ESPN, viewed until recently as a fortress of money and power in sports media, announced a new round of layoffs on Wednesday that further illustrated its deteriorating position in the changing landscape of the 2010s.

The current layoffs involve far fewer people than one in 2015, but this time they targeted a number of on-air personalities and reporters familiar to the public, thus garnering far more attention.

Two key factors putting financial pressure on the company are the massive rights fees paid for major sports properties and the ongoing loss of subscribers — more than 10 million since earlier this decade — as “cord-cutters” find alternatives to traditional cable TV bundles.

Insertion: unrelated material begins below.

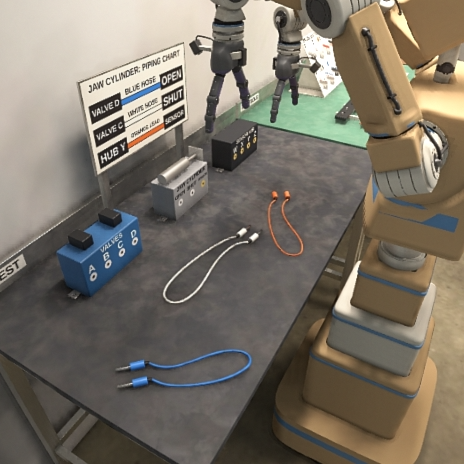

ESPN did not release a list of those dismissed, or the number of people involved, but many took to social media to announce their layoffs themselves, including such long-time ESPN fixtures such as NFL reporter Ed Werder.

Also among those announcing they had been dismissed were NFL analyst Trent Dilfer and football analyst/radio host Danny Kanell, a former Giants quarterback.

In a letter to employees, ESPN president John Skipper wrote, “Dynamic change demands an increased focus on versatility and value, and as a result, we have been engaged in the challenging process of determining the talent — anchors, analysts, reporters, writers and those who handle play-by-play — necessary to meet those demands.”

The list of layoffs, which is expected to total about 100, shows a clear emphasis on retaining (and paying for) personalities that resonate across platforms over those tasked with basic reporting.

advertisement | advertise on newsday

The network in recent years has emphasized personalities on “SportsCenter,” in part on the assumption fans now have access to highlights and basic information through smart phones.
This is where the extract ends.